Utilization Review that supports appropriate care and delivers real savings. With CareWorks Managed Care Solutions Utilization Review, you know your injured workers are receiving the appropriate treatment for their injury at every step during their recovery.
Our utilization review experts accurately and efficiently assess the medical necessity of prospective, concurrent and retrospective services using evidence-based medical guidelines. Injured workers gain fast access to care that’s appropriate for their specific injury, and you avoid the expense of inappropriate or ineffective treatment.Our superior technology and nationwide network of medical experts helps get your injured workers onto the best path for recovery and back to work as quickly as possible.
CareWorks provides a national network of utilization review experts which assures state-specific jurisdictional expertise. Our utilization review processes and decisions comply with all state or local regulations, and all of our services and providers comply with stringent URAC standards.
- Our Services Include
- Simplicity through technology
- Decisions That Stand Up to Scrutiny
- Prospective utilization review — assesses proposed treatments to quickly determine the medical necessity of the treatment requested and to non-certify treatment inappropriate and ineffective treatment.
- Concurrent utilization review — assesses ongoing care and can help determine whether additional services, such as further hospital days or rehabilitation visits are medically necessary.
- Retrospective utilization review — addresses a potential care-related issue after treatment has been rendered but before a bill has been paid. This type of review can be a key element in potential claim dispute or denial based on medical necessity.
Our proprietary CareLink software allows seamless communication across all CareWorks review systems, and can link your utilization review decisions to other services, such as assorted bill review, claim and independent medical review systems. Clients using CareWorks’ bill review system gain even greater efficiencies through enhanced communication between CareLink and the CareWorks bill review system. Utilization review determinations are automatically documented in the bill review system. Additionally, advanced technology allows the bill review system to pend and refer a bill for retrospective utilization review to CareWorks. The system connections allows this process to happen quickly and efficiently so that all regulatory are met.
CareLink’s system protocols drive consistency in the data gathered as well as the adherence to various state regulations and client special handling procedures.
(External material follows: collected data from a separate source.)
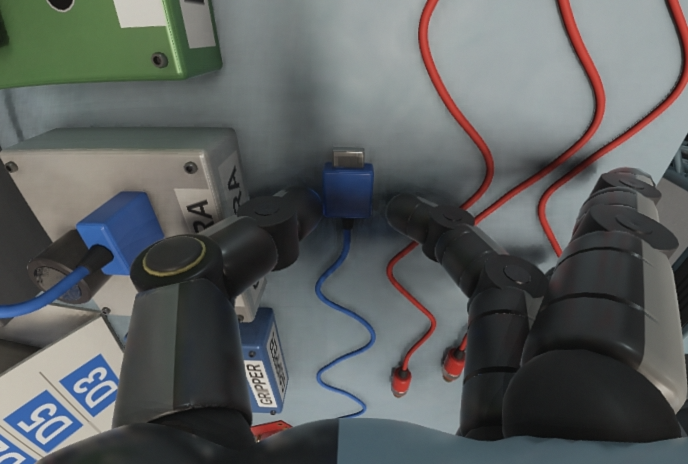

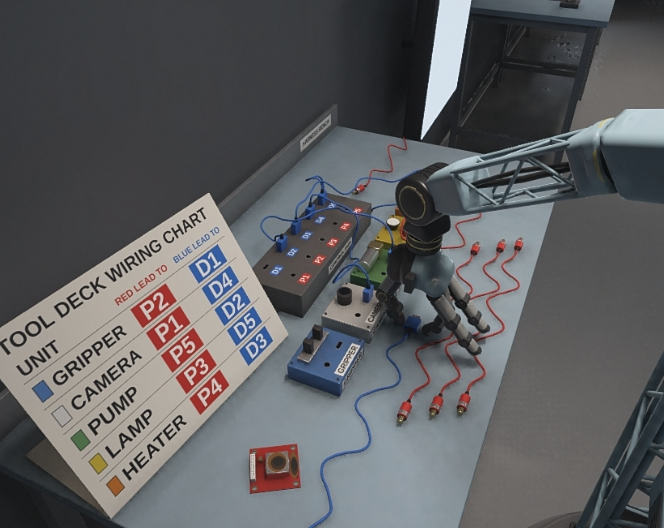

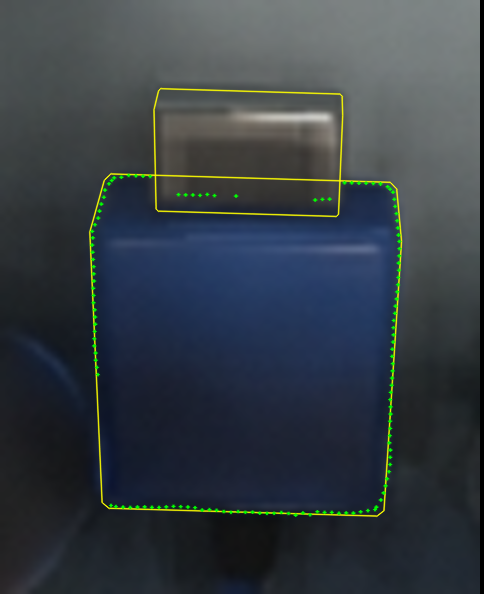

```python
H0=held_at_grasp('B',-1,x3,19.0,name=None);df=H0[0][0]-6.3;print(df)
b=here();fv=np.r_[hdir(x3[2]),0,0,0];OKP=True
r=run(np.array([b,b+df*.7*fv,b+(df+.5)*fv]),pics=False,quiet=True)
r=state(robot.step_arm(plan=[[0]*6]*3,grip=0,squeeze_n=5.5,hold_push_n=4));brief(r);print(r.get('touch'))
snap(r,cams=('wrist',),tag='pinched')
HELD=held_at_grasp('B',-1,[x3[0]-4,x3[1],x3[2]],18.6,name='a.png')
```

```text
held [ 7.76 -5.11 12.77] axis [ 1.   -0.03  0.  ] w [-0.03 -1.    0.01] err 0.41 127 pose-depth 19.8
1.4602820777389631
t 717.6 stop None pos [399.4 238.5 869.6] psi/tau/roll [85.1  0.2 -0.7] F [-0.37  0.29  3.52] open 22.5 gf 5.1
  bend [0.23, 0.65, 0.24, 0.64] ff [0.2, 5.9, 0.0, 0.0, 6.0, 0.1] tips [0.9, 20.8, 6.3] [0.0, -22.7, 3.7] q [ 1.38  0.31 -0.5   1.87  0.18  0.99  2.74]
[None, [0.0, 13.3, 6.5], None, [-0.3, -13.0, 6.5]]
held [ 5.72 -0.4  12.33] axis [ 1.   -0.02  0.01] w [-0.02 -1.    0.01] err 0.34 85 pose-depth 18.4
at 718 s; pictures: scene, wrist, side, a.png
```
Our staff work within standardized decision templates to assure we capture and document decisions in a consistent and thorough manner. System calculated timelines drive the workflow for staff allowing them to work the cases in order of hierarchy and timeline. Distribution of decision documentation is automated for faster delivery and better documentation. Meaningful reporting delivers tracking, trending and transparency
CareWorks utilization review provide monthly and quarterly savings reports which summarize and detail the results in the period. These reports provide insight into what types of treatments are being requested and the outcomes of those review determinations. Additionally, turnaround time reporting provides assurance of the timeliness of services provided.
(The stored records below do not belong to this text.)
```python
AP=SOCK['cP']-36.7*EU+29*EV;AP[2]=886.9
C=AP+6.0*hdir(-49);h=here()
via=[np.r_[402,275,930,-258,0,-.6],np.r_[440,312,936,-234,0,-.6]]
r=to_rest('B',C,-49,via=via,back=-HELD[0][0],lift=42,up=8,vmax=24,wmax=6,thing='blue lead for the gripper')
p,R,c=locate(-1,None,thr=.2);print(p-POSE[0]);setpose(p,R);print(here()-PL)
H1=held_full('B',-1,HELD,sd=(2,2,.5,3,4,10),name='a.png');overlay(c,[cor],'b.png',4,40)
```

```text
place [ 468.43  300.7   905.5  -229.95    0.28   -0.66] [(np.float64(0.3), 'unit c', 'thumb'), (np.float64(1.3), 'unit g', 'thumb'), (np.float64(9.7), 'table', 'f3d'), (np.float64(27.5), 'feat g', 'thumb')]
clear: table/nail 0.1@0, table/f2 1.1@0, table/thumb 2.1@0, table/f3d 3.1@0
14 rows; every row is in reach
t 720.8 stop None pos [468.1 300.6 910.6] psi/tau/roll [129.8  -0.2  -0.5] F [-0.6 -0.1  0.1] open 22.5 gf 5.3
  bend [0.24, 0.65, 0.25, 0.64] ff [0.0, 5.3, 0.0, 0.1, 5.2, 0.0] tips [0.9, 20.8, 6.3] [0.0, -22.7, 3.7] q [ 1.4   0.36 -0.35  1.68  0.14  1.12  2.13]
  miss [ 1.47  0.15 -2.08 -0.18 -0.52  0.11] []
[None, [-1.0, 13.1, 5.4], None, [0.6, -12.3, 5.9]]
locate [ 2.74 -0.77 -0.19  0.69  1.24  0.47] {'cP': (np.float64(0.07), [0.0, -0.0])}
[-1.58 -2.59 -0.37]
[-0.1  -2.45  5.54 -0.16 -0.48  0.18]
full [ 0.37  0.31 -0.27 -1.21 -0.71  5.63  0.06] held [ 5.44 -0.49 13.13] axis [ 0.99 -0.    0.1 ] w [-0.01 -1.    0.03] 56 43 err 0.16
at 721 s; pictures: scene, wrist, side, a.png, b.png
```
We can also create customized reports to track any available parameters at your request.
If the time comes to question the medical necessity of a service or procedure or a utilization review decision, CareWorks clients can take confidence in our track record.
Two recent studies illustrate the success rates of CareWorks’ vigorous review progress.
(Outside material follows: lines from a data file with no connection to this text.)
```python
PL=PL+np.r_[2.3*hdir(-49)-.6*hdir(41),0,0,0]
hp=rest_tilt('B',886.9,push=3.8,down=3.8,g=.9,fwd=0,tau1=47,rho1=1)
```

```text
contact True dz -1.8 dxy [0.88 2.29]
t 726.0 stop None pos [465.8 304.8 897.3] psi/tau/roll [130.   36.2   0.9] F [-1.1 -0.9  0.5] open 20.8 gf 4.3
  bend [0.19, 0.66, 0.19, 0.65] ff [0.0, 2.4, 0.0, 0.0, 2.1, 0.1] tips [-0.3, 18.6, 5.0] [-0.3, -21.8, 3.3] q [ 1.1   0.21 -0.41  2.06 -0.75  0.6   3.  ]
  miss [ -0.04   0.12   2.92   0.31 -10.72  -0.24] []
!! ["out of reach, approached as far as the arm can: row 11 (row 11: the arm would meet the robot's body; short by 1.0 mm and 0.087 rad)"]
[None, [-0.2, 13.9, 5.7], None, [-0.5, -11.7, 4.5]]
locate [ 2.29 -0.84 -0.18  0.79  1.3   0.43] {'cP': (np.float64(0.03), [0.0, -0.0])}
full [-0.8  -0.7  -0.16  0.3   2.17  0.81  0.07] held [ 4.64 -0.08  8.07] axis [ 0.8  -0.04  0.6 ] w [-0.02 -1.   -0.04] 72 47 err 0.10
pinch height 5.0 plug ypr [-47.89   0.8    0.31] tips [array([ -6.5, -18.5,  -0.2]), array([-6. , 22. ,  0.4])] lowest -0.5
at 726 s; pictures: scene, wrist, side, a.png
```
In Texas, a 12-month study of 15,037 cases in 2012-2013, showed only 116 – less than 1 percent of all requests – were referred to the state’s Independent Review Organization (IRO) for dispute resolution. Of those cases, the IRO process overwhelmingly supported the initial utilization review determination for 95 – or 82% – of the cases reviewed.
In California, only about 10% of CareWorks UR determinations are sent by the provider through the Independent Medical Review (IMR) process, which is the state mandated external appeal process. Of those decisions, CareWorks determinations are upheld in whole or in part 90% of the time.